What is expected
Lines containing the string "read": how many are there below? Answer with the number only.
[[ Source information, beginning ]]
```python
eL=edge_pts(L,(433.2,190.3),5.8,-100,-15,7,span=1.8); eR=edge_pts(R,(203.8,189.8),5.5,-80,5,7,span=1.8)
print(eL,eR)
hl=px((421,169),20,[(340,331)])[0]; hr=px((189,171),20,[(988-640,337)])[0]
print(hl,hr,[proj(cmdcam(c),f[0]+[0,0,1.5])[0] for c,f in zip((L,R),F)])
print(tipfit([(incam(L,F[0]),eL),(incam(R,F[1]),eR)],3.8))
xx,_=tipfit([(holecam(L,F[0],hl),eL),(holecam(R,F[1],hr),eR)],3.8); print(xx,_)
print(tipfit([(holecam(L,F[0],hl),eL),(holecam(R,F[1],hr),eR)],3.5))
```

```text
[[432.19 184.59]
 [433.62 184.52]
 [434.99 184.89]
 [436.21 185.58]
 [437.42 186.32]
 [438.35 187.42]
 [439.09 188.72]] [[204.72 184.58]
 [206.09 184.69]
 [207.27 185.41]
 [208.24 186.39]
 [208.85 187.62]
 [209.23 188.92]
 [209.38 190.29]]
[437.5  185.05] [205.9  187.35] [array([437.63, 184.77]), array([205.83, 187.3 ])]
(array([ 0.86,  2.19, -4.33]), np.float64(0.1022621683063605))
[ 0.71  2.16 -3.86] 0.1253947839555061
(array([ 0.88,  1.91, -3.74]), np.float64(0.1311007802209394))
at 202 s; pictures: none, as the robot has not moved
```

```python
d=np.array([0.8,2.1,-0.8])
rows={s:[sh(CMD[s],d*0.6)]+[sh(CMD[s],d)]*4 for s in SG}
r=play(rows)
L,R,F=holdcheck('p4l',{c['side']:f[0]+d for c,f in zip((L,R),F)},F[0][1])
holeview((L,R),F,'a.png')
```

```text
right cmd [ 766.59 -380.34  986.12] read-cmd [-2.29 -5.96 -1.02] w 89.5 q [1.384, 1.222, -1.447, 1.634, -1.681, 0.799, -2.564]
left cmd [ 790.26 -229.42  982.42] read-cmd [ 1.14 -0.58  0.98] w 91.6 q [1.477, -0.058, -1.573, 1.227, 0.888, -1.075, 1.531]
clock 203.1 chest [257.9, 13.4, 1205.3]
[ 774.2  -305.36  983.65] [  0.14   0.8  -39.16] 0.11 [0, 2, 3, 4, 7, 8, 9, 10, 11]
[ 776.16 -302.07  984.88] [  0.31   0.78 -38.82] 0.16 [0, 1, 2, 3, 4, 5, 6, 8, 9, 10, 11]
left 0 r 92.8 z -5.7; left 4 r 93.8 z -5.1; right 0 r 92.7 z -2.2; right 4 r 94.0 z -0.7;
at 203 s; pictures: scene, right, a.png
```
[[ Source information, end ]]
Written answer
2